Prevention of cardiomyopathy in mouse models lacking the smooth muscle sarcoglycan-sarcospan complex

Abstract

Cardiomyopathy is a multifactorial disease, and the dystrophin-glycoprotein complex has been implicated in the pathogenesis of both hereditary and acquired forms of the disease. Using mouse models of cardiomyopathy made by ablating genes for components of the sarcoglycan complex, we show that long-term treatment with verapamil, a calcium channel blocker with vasodilator properties, can alleviate the severe cardiomyopathic phenotype, restoring normal serum levels for cardiac troponin I and normal cardiac muscle morphology. Interruption of verapamil treatment leads again to vascular dysfunction and acute myocardial necrosis, indicating that predilection for cardiomyopathy is a continuing process. In contrast, verapamil did not prevent cardiac muscle pathology in dystrophin-deficient mdx mice, which neither show a disruption of the sarcoglycan complex in vascular smooth muscle nor vascular dysfunction. Hence, our data strongly suggest that pharmacological intervention with verapamil merits investigation as a potential therapeutic option not only for patients with sarcoglycan mutations, but also for patients with idiopathic cardiomyopathy associated with myocardial ischemia not related to atherosclerotic coronary artery disease.

Figure 1

Levels of cTnI in verapamil-treated versus untreated Sgcb- and Sgcd-null mice. Note the significant elevation of cTnI in the untreated group of Sgcb- and Sgcd-null mice. Data are represented as mean plus or minus SD. ^ASgcb-null treated versus untreated P < 0.002; ^BSgcd-null treated versus untreated P < 0.001.

Figure 2

Morphological analysis of cardiac muscle of Sgcb- and Sgcd-null mice. The untreated mice (V–) show extensive areas of fibrosis in the heart (left panels). In contrast, most of the cardiac muscle of verapamil-treated mice (V+) is free of any morphological alterations (right panels). Bar, 1.5 mm and 75 μm, respectively. (a) Sgcb-null mice. (b) Sgcd-null mice.

Figure 3

Verapamil does not prevent cardiomyopathy in dystrophin-deficient mdx mice. (a) Levels of cTnI in verapamil-treated versus untreated mdx mice.

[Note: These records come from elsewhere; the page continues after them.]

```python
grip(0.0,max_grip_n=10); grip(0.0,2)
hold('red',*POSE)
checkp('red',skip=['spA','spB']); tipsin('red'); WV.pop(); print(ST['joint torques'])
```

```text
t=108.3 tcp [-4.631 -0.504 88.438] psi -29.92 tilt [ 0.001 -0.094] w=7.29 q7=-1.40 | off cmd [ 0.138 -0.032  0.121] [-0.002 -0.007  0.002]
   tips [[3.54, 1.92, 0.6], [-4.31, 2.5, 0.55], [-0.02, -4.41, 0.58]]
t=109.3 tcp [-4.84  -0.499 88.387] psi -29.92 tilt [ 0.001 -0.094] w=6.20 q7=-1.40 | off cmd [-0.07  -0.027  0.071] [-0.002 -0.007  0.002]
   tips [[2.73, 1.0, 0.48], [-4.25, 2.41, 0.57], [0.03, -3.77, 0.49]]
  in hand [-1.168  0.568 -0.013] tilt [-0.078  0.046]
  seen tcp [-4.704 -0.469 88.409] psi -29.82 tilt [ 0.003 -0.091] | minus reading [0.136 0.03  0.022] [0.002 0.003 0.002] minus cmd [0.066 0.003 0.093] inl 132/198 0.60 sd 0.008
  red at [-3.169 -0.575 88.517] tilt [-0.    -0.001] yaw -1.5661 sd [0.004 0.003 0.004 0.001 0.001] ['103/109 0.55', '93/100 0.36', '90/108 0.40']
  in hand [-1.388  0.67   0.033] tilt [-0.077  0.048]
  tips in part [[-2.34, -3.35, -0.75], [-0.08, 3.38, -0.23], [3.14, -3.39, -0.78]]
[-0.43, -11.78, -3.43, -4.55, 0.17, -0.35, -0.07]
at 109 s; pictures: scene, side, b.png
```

Both groups of mice show elevations of cTnI levels in the serum. (b) Histological analysis of hearts from mdx mice after treatment with verapamil reveals areas of fibrosis in both groups of mice. (c) Immunohistochemical expression of β-sarcoglycan, δ-sarcoglycan, sarcospan, and β-dystroglycan is preserved in vascular smooth muscle of coronary arteries of mdx mice. In contrast, the SG-SSPN complex is absent in vascular smooth muscle of Sgcb-null mice. Note that utrophin is expressed at similar levels in wild-type, mdx, and Sgcb-null mice. β-SG, β-sarcoglycan; δ-SG, δ-sarcoglycan; β-DG, β-dystroglycan; DYS, dystrophin; and UTR, utrophin. Bar, 20 μm.

Figure 4

Perfusion of coronary arteries of verapamil-treated and untreated mice. Transillumination of Microfil-perfused coronary arteries in untreated mice shows multiple constrictions (arrows) with pre- and poststenotic dilations, as well as narrow vessels with a serrated, rather than a smooth, contour (upper and middle left panels). In contrast, coronary vessels of treated Sgcb- and Sgcd-null mice (upper and middle right panels) reveal smoothly tapered vessels without signs of constriction and/or focal narrowing. Note the normal vascular perfusion of treated and untreated mdx mice (lower panel). Bar, 40 μm.

Figure 5

Interruption of verapamil treatment leads to vascular dysfunction and myocardial necrosis. Analysis of cardiac muscle morphology and vascular perfusion 10 days after interruption of 16 weeks of verapamil therapy exhibits the development of focal necrotic lesions and microvascular constrictions in Sgcb- and Sgcd-null mice. Bar, 75 μm and 40 μm, respectively.

Figure 6

Pathogenesis of cardiomyopathy in LGMD 2E/2F. The flow chart represents the current understanding of the pathogenesis of cardiomyopathy due to primary mutations within the β- or δ-sarcoglycan gene. Absence of SG-SSPN complex in vascular smooth muscle leads to vascular dysfunction in the form of microvascular spasms. In addition, loss of the SG-SSPN complex in cardiac muscle renders the heart susceptible to intermittent ischemic-like events, which eventually leads to the development of focal myocardial necrosis and severe cardiomyopathy.